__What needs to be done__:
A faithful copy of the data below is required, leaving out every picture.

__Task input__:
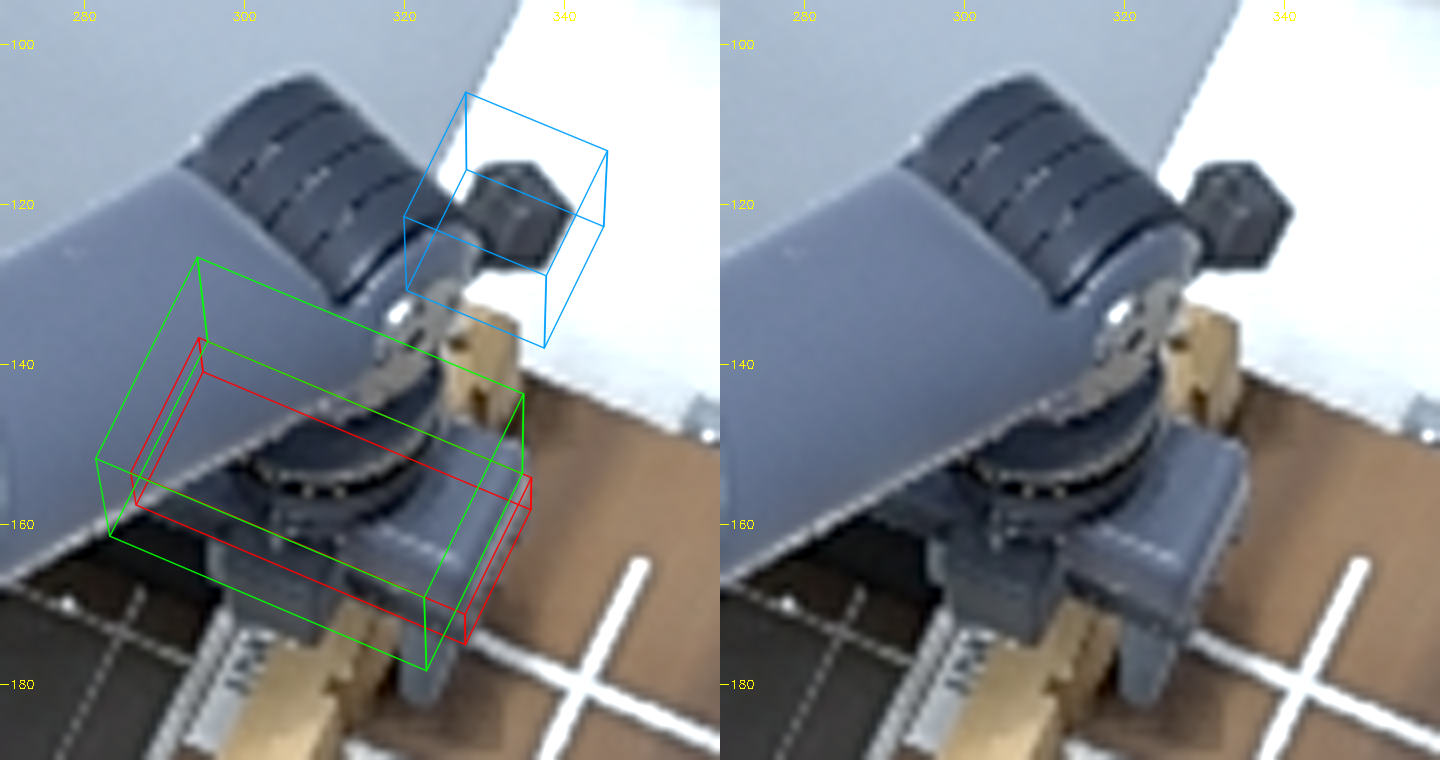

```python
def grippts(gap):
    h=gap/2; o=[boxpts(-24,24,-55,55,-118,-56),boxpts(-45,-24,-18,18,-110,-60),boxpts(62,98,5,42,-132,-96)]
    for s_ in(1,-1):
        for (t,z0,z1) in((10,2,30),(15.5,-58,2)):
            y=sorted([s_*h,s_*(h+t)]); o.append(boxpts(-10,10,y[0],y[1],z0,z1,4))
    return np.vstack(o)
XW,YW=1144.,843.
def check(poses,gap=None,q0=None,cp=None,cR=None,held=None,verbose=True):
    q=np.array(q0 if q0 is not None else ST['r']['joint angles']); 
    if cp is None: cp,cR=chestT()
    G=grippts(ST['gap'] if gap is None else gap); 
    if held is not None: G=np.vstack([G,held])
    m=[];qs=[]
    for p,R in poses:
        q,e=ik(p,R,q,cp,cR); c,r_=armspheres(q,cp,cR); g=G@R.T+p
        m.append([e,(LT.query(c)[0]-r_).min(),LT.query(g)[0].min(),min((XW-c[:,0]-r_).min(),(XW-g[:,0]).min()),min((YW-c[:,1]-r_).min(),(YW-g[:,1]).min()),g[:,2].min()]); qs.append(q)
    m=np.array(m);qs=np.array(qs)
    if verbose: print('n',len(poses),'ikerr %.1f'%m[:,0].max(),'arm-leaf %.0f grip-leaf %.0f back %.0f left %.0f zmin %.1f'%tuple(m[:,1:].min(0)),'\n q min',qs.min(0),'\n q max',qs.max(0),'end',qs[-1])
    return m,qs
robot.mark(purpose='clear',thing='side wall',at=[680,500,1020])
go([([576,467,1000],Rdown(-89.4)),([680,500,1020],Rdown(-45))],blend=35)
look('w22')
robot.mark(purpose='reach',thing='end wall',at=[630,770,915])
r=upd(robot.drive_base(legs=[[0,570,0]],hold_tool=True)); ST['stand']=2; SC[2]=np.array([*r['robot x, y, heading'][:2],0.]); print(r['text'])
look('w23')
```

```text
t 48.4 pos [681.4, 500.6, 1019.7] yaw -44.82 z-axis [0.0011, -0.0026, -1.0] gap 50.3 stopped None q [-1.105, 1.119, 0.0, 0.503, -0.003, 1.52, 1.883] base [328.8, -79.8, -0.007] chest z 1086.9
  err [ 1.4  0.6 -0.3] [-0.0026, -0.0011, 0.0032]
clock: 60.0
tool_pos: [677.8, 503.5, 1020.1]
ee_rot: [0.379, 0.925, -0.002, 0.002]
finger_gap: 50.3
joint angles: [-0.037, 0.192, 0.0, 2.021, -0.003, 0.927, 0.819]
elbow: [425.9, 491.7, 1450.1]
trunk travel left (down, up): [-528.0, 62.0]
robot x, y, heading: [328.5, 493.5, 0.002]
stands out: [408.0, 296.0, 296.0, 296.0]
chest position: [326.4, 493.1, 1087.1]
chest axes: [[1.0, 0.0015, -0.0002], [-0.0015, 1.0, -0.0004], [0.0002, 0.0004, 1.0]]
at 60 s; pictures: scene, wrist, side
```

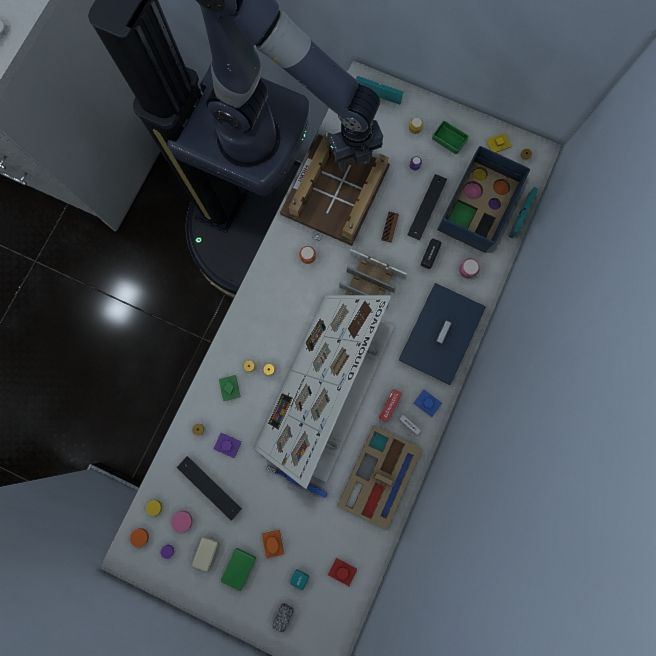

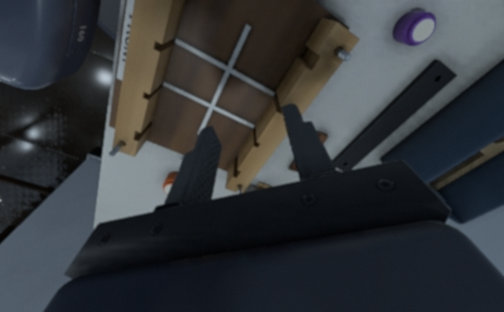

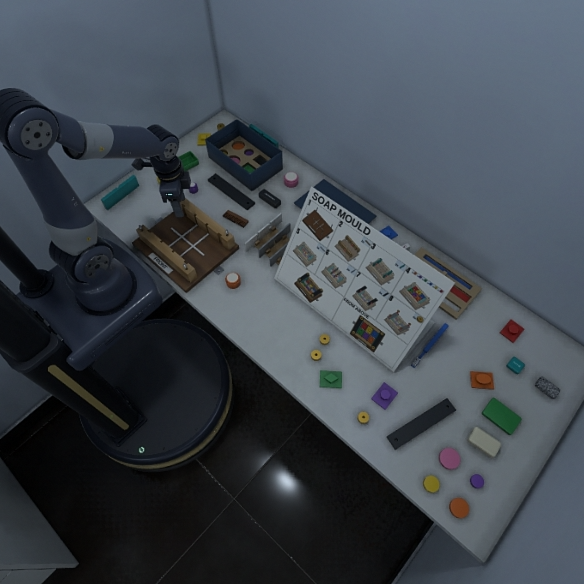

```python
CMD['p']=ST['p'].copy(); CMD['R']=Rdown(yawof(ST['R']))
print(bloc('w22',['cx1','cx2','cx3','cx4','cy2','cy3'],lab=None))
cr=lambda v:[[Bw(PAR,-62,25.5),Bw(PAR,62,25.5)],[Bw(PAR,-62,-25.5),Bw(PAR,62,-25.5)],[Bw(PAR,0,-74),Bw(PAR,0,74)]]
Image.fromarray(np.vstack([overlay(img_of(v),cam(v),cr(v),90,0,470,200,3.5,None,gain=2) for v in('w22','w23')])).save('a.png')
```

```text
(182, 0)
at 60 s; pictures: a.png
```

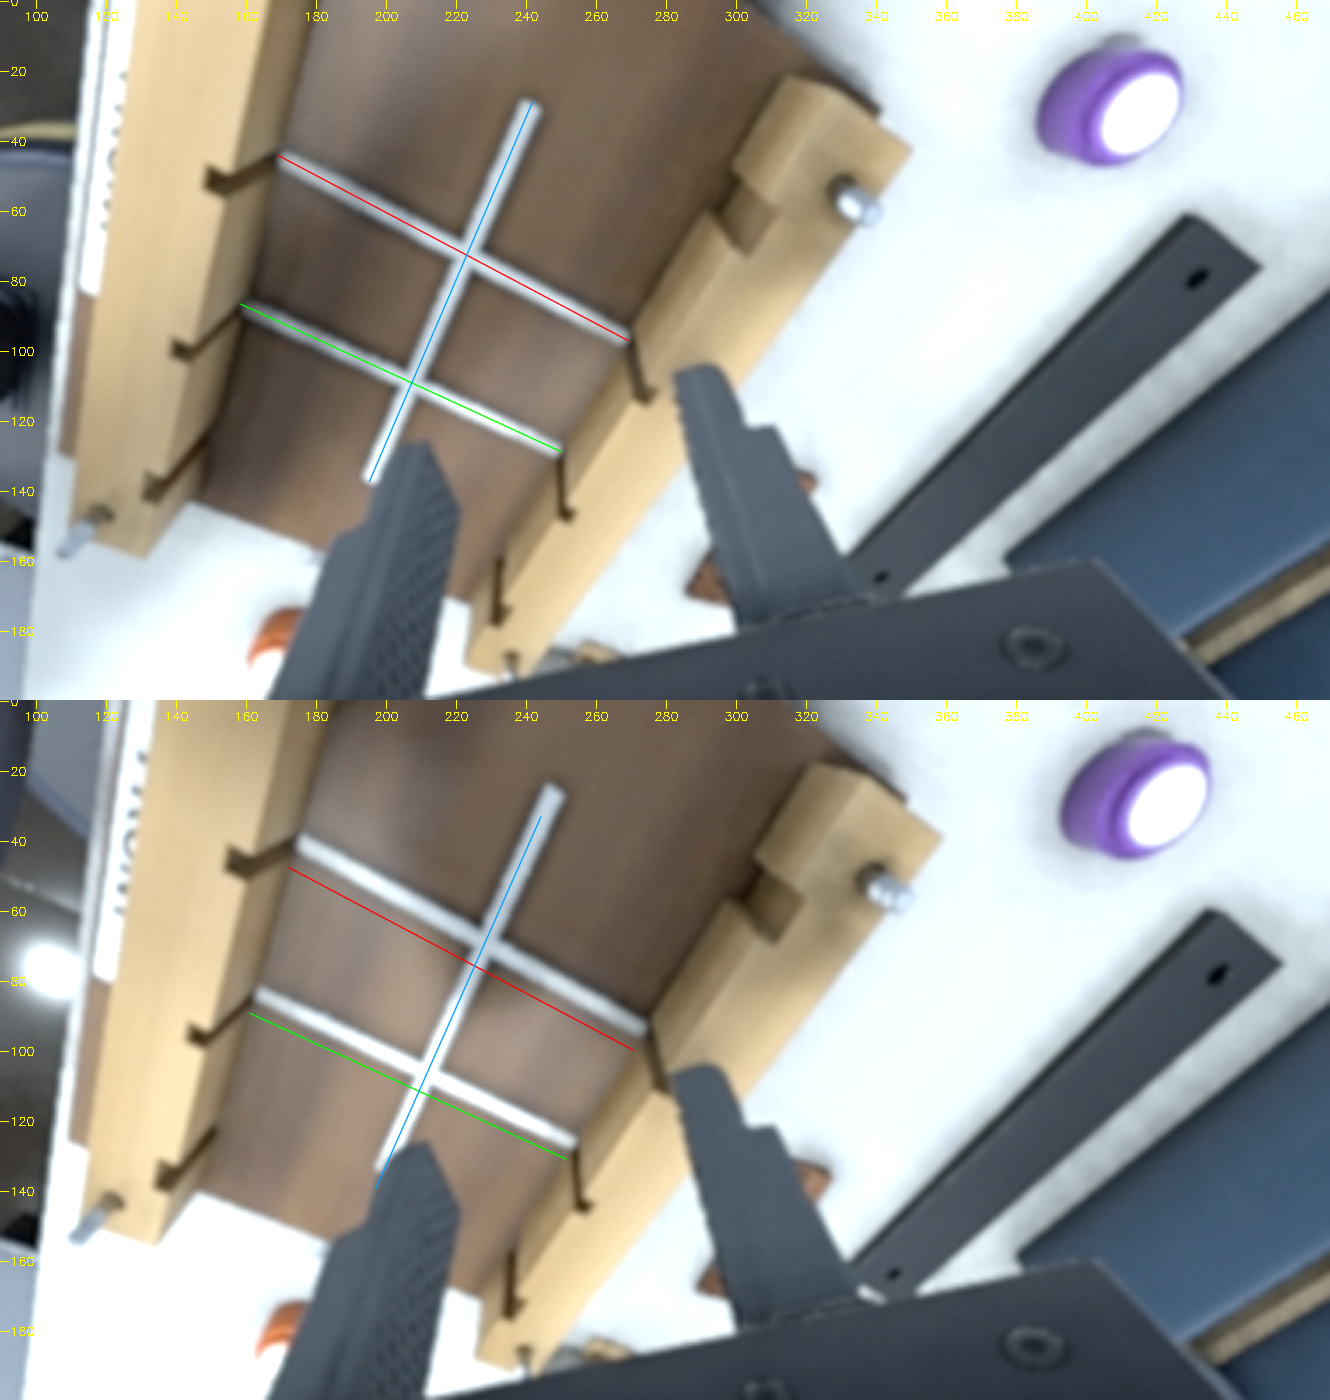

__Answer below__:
```python
def grippts(gap):
    h=gap/2; o=[boxpts(-24,24,-55,55,-118,-56),boxpts(-45,-24,-18,18,-110,-60),boxpts(62,98,5,42,-132,-96)]
    for s_ in(1,-1):
        for (t,z0,z1) in((10,2,30),(15.5,-58,2)):
            y=sorted([s_*h,s_*(h+t)]); o.append(boxpts(-10,10,y[0],y[1],z0,z1,4))
    return np.vstack(o)
XW,YW=1144.,843.
def check(poses,gap=None,q0=None,cp=None,cR=None,held=None,verbose=True):
    q=np.array(q0 if q0 is not None else ST['r']['joint angles']); 
    if cp is None: cp,cR=chestT()
    G=grippts(ST['gap'] if gap is None else gap); 
    if held is not None: G=np.vstack([G,held])
    m=[];qs=[]
    for p,R in poses:
        q,e=ik(p,R,q,cp,cR); c,r_=armspheres(q,cp,cR); g=G@R.T+p
        m.append([e,(LT.query(c)[0]-r_).min(),LT.query(g)[0].min(),min((XW-c[:,0]-r_).min(),(XW-g[:,0]).min()),min((YW-c[:,1]-r_).min(),(YW-g[:,1]).min()),g[:,2].min()]); qs.append(q)
    m=np.array(m);qs=np.array(qs)
    if verbose: print('n',len(poses),'ikerr %.1f'%m[:,0].max(),'arm-leaf %.0f grip-leaf %.0f back %.0f left %.0f zmin %.1f'%tuple(m[:,1:].min(0)),'\n q min',qs.min(0),'\n q max',qs.max(0),'end',qs[-1])
    return m,qs
robot.mark(purpose='clear',thing='side wall',at=[680,500,1020])
go([([576,467,1000],Rdown(-89.4)),([680,500,1020],Rdown(-45))],blend=35)
look('w22')
robot.mark(purpose='reach',thing='end wall',at=[630,770,915])
r=upd(robot.drive_base(legs=[[0,570,0]],hold_tool=True)); ST['stand']=2; SC[2]=np.array([*r['robot x, y, heading'][:2],0.]); print(r['text'])
look('w23')
```

```text
t 48.4 pos [681.4, 500.6, 1019.7] yaw -44.82 z-axis [0.0011, -0.0026, -1.0] gap 50.3 stopped None q [-1.105, 1.119, 0.0, 0.503, -0.003, 1.52, 1.883] base [328.8, -79.8, -0.007] chest z 1086.9
  err [ 1.4  0.6 -0.3] [-0.0026, -0.0011, 0.0032]
clock: 60.0
tool_pos: [677.8, 503.5, 1020.1]
ee_rot: [0.379, 0.925, -0.002, 0.002]
finger_gap: 50.3
joint angles: [-0.037, 0.192, 0.0, 2.021, -0.003, 0.927, 0.819]
elbow: [425.9, 491.7, 1450.1]
trunk travel left (down, up): [-528.0, 62.0]
robot x, y, heading: [328.5, 493.5, 0.002]
stands out: [408.0, 296.0, 296.0, 296.0]
chest position: [326.4, 493.1, 1087.1]
chest axes: [[1.0, 0.0015, -0.0002], [-0.0015, 1.0, -0.0004], [0.0002, 0.0004, 1.0]]
at 60 s; pictures: scene, wrist, side
```




```python
CMD['p']=ST['p'].copy(); CMD['R']=Rdown(yawof(ST['R']))
print(bloc('w22',['cx1','cx2','cx3','cx4','cy2','cy3'],lab=None))
cr=lambda v:[[Bw(PAR,-62,25.5),Bw(PAR,62,25.5)],[Bw(PAR,-62,-25.5),Bw(PAR,62,-25.5)],[Bw(PAR,0,-74),Bw(PAR,0,74)]]
Image.fromarray(np.vstack([overlay(img_of(v),cam(v),cr(v),90,0,470,200,3.5,None,gain=2) for v in('w22','w23')])).save('a.png')
```

```text
(182, 0)
at 60 s; pictures: a.png
```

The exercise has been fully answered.